I bring together people from Downtown Eastside communities and people—faculty, students or staff—in the university community, and support them to collaborate.
Because each project is so unique, it’s hard to generalize what “support” looks like but we have convened sessions with community leaders for research projects looking for early feedback, provided community-informed input on study recruitment materials, organized meetings with community members and key university stakeholders to explore opportunities for community-driven changes to university research policies, and so on.
The focus of the projects varies: we’ve worked with researchers on a variety of studies, such as mapping the genome, investigating how best to inform physicians about the overall health needs of adults with Fetal Alcohol Spectrum Disorder, exploring the impacts of shifting the timing of social assistance payments, and studying cannabis use.
Connections, of course, work in both directions. Organizations and community members approach us to connect with graduate students who can support community-led evaluation projects, and to broker conversations with university offices responsible for granting ethics approval for proposed studies involving the Downtown Eastside.
I try to integrate elements of community-based research approaches into all of this work.
How did you learn about CBR?
When I was a graduate student at UBC, I joined the Positive Women’s Network (PWN) Board of Directors and learned more about the long history of HIV/AIDS advocacy.
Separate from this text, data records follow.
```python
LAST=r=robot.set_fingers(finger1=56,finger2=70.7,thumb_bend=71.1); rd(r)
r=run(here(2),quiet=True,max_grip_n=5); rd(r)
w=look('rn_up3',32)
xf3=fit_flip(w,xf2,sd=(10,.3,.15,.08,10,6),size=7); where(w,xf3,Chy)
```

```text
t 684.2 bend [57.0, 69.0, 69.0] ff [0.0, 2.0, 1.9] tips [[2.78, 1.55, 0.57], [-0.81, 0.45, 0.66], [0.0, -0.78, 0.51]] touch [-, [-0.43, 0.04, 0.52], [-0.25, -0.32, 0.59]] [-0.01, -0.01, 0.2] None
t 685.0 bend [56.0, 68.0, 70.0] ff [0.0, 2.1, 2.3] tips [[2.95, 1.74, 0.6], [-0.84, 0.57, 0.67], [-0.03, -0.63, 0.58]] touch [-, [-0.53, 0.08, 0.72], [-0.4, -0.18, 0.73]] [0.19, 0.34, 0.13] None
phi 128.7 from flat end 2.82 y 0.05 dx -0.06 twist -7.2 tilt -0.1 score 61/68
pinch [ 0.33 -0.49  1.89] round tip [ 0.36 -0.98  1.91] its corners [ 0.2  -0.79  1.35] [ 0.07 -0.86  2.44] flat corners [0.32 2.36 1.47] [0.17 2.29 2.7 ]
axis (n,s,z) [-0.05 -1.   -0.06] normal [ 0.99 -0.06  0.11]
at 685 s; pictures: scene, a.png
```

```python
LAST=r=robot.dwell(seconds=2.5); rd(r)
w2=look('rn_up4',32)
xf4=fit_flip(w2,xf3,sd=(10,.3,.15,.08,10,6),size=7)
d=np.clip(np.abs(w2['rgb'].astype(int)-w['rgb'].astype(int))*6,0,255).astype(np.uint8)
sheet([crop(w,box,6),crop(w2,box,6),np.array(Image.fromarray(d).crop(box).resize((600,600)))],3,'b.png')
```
In the 1980s, when the HIV/AIDS epidemic was sweeping through communities, it was the members of those communities who demanded to work alongside researchers, practitioners, and policymakers at every stage of the process. “Nothing about us without us,” they said, which really resonated with me.
At the same time, I became involved in the UBC Urban Ethnographic Field School, where I supported undergraduate students to work with local Neighbourhood Houses using an asset-based community development approach. “Asset-based community development,” simply put, values the expertise and capacity each of us bring to every interaction. It’s the opposite of a “deficit-based approach,” which sees community development more as an act of charity where one group has power and expertise and the other has none. It flips the traditional idea of an “expert” on its head. Watching this approach in action really made me see the potential for positive social change that the approach offers.
How has COVID-19 impacted the work of the Learning Exchange in the Downtown Eastside?
While the Learning Exchange’s building has been temporarily closed, we’ve been offering online activities, as well participating in advocacy and outreach. We are part of a network of Downtown Eastside organizations that are problem-solving together around community needs.
Also, we’ve had more capacity to develop the Downtown Eastside Research Access Portal (DTES RAP), which provides public access to more than 900 research items related to the DTES. It’s a project of the Making Research Accessible initiative, which is led by the Learning Exchange in partnership with the Irving K. Barber Learning Centre and other UBC and external stakeholders.
How does CBR fit with the university’s strategic priorities and mandate?
UBC’s Strategic Plan is focused on three themes – inclusion, collaboration and innovation. Community-based research at the Learning Exchange delivers on all three. In support of Strategy #20: Co-ordinated Engagement, we use an innovative approach that is based in inclusion and collaboration and that delivers results that are credible and substantial. Community expectations for the public relevance of research have increased. The Learning Exchange is here to support researchers and community to exchange their skills and capacities for credible and mutual benefit.
What’s one thing you want people to remember about your role?
If you are considering conducting research related to the DTES, let’s talk. It can be complicated but the Learning Exchange is here to work through those complexities with you. It’s worth it.